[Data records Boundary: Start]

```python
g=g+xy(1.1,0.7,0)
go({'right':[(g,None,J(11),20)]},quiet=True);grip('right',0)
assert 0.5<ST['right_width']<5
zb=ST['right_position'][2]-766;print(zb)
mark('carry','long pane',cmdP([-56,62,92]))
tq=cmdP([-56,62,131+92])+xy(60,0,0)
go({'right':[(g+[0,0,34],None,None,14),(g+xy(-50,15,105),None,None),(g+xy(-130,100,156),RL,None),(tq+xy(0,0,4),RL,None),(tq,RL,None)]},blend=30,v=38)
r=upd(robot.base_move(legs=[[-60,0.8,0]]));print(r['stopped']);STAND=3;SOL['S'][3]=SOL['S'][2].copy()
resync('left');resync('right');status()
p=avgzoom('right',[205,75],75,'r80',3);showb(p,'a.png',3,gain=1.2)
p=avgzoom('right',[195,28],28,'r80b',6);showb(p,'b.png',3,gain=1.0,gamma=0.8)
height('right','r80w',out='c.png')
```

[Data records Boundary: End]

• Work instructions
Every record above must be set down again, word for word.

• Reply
```python
g=g+xy(1.1,0.7,0)
go({'right':[(g,None,J(11),20)]},quiet=True);grip('right',0)
assert 0.5<ST['right_width']<5
zb=ST['right_position'][2]-766;print(zb)
mark('carry','long pane',cmdP([-56,62,92]))
tq=cmdP([-56,62,131+92])+xy(60,0,0)
go({'right':[(g+[0,0,34],None,None,14),(g+xy(-50,15,105),None,None),(g+xy(-130,100,156),RL,None),(tq+xy(0,0,4),RL,None),(tq,RL,None)]},blend=30,v=38)
r=upd(robot.base_move(legs=[[-60,0.8,0]]));print(r['stopped']);STAND=3;SOL['S'][3]=SOL['S'][2].copy()
resync('left');resync('right');status()
p=avgzoom('right',[205,75],75,'r80',3);showb(p,'a.png',3,gain=1.2)
p=avgzoom('right',[195,28],28,'r80b',6);showb(p,'b.png',3,gain=1.0,gamma=0.8)
height('right','r80w',out='c.png')
```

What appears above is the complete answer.